Are easy access accounts “easy” enough right across the board?

Are easy access accounts “easy” enough right across the board?

By Jerry Young (pictured), CEO, ieDigital.

We are increasingly living in a world defined by instant gratification – with personal finance standing out as one of the prime examples of this.

Previous generations, largely because access to credit was far more difficult, were much more inclined to earn money and save it before spending, thus experiencing “delayed gratification”. However, with the advent of credit cards, personal loans, and all manner of personal and business credit sources, together with ever-evolving sophisticated e-commerce platforms, has come a generation much more likely to want things now, with a mindset that is increasingly defined by instant gratification.

This approach has trickled down into a variety of activities, including the way we consume our television programmes. The ability to watch the outcome of all drama cliffhangers is now instant thanks to the availability of boxsets. Likewise, we can satisfy our fast-food cravings at any time of the day or night too.

However, what about our personal finances? How has the concept of instant gratification affected the way we manage these?

“Instant” finances

One of the products of the digital age has been the ability to sort your finances out “now”. Not tomorrow, in person, on a wet and wind-swept high street – but literally now, armed with a laptop or mobile phone, in the comfort of your own home. Indeed, it is not unknown for the websites of banks or building societies to crash the moment that Money Saving Expert, Martin Lewis, advises people where to find the highest-interest savings accounts of the day to be found.

In much the same way, the rise of “easy access” savings accounts is fuelling our desire for instant financial gratification. These are accounts that are linked to a current account and allow for unlimited withdrawals with no penalties, with the cash usually transferred to the current account immediately. These easy access savings accounts pay on average – although not always – a higher amount of interest than a standard current account.

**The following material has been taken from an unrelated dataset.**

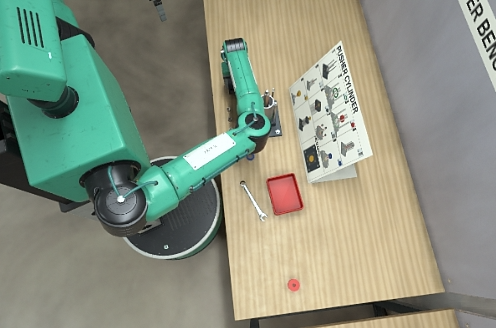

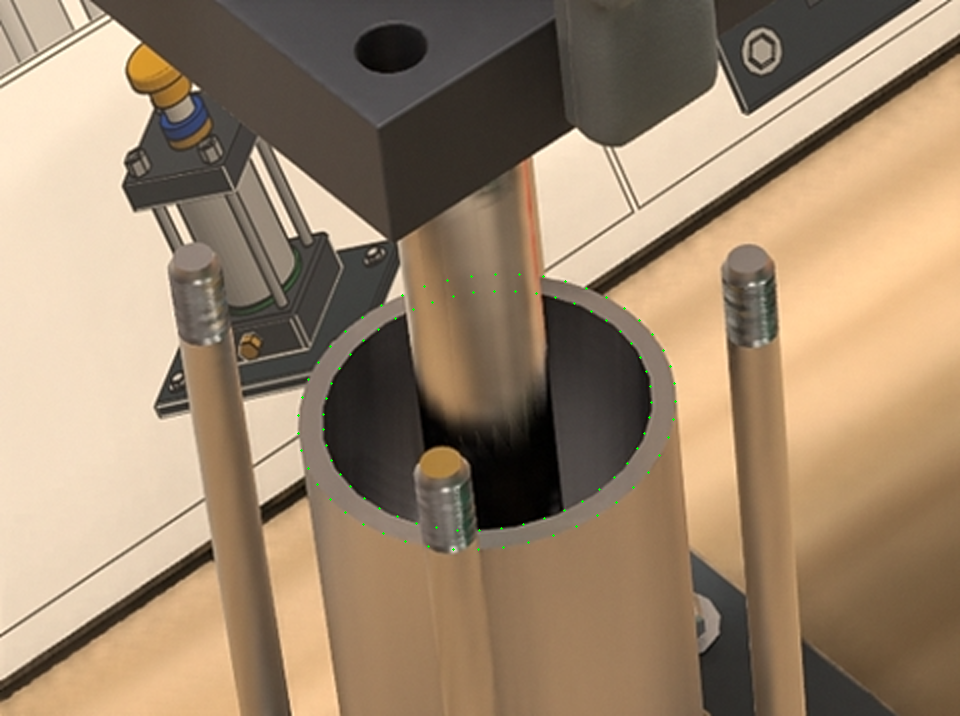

However, interestingly, a recent survey revealed that around a third (34%) of people with savings hold most of these savings in a current account, despite the often lower interest rates. Current accounts are associated with easy access – they must be. The need to instantly withdraw cash, pay a bill that has been forgotten about, or shift money around as needed is an essential part of modern life.

Not-so-easy access

There are a host of savings accounts which cannot, under any circumstances, be defined as easy access.

Whether they require savers to give a specific notice period if they want to withdraw, which can be as much as 120 days, or the number of withdrawals is limited to just a few each year, the savers’ money is certainly not available instantly. To add into the mix, there are also fixed term accounts, where savings cannot be touched for a specific period, which might range from six months to as long as five years.

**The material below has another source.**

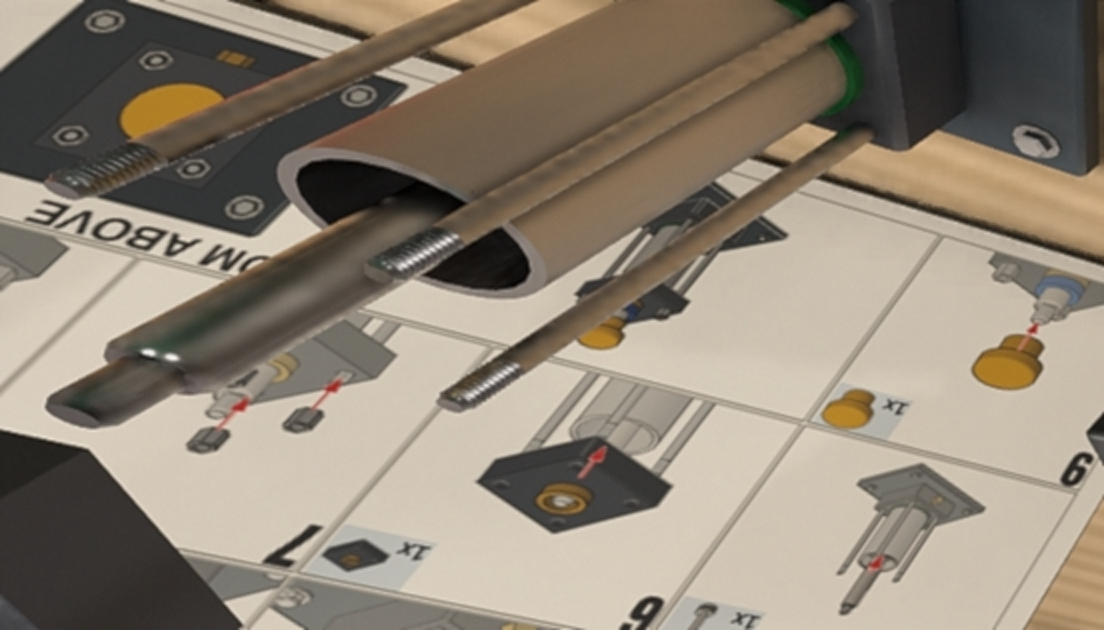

Furthermore, research shows that there is a significant amount of people – of all ages – who prefer to use a physical passbook, which involves accompanying it to branches, to withdraw or deposit savings.

Crunching the numbers

At the time of writing, the top paying easy access savings account, according to Martin Lewis’ Money Saving Expert website, pays 5.2 per cent. The top notice-giving account pays 5.55 per cent, in return for providing 120 days’ notice. The top fixed-term accounts, where you essentially lock your money away, provides 5.61 per cent for locking it away for six months, 5.79 per cent for nine months, 6.2 per cent for one year, 6.05 per cent for two years and 5.95 per cent for three years.

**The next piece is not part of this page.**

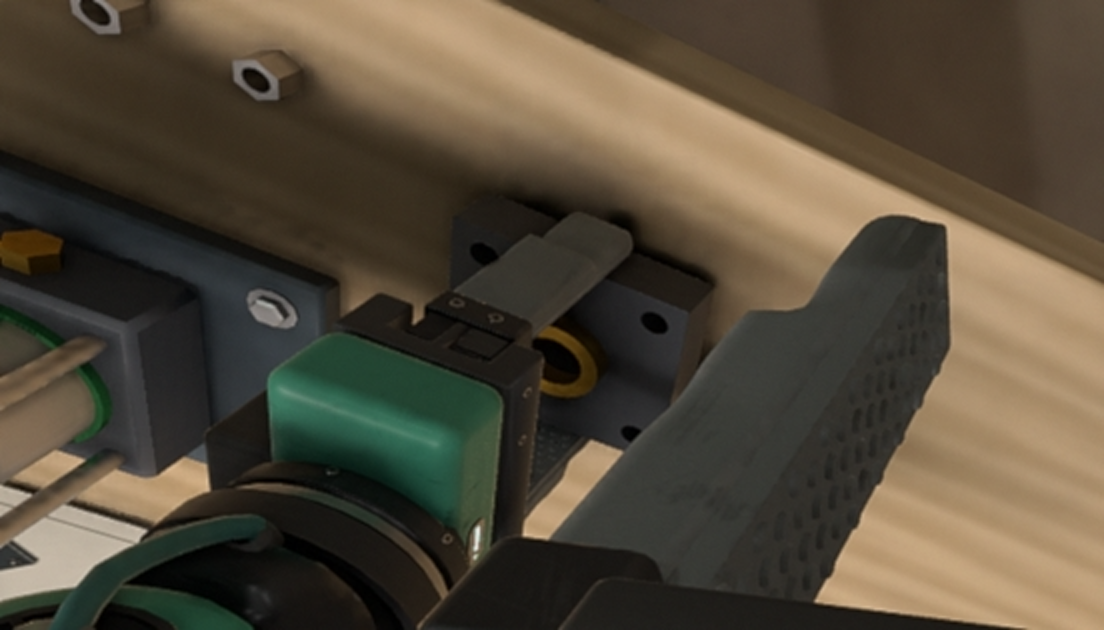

It is, of course, up to individual savers to decide which route they want to go down, either through their own research or on the advice of a financial advisor. However, at the time of writing, the rates on offer for the notice-giving and fixed-term accounts are not particularly higher than what can be found for the easy access options.

Is this potentially more evidence that the banking and savings sector is being influenced even more by the instant gratification trend?

Embracing a digital culture – alongside the traditional approach

Analysis of statistics contained in the Building Society Association (BSA) handbook shows that overall, members with a low digital maturity are tending to see a lower increase in assets. Some even reported an overall decrease.

The BSA itself states on its website that there is a common agreement that modernisation of technology is mandatory to enable cost effectiveness and to ensure customer satisfaction.

Indeed, it is worth emphasising that in 2022, more than 90 per cent of adults in the UK used digital banking. That is a lot of people. However, as we have seen, there are those who still value account specifics such as a passbook.

The lesson is clear. It is straightforward for digital functionality to sit alongside the traditional passbook, in-person, or paper-based systems. This means that banks and building societies are reaching out to those who prefer instant financial gratification, and those who prefer delayed financial gratification.


Instant gratification is increasingly becoming part and parcel of our financial lives, as is the use of digital banking channels.

However, there remains a significant number of people who prefer the passbook-based approach. If they feel comfortable with this, it is of course up to them, and financial services providers should absolutely honour their wishes. However, there is no reason that digital channels cannot sit alongside these more traditional methods. By doing so, providers will be much more able to tap into the instant gratification trend that we are seeing all around us, a trend that is expected to skyrocket in the coming years ahead.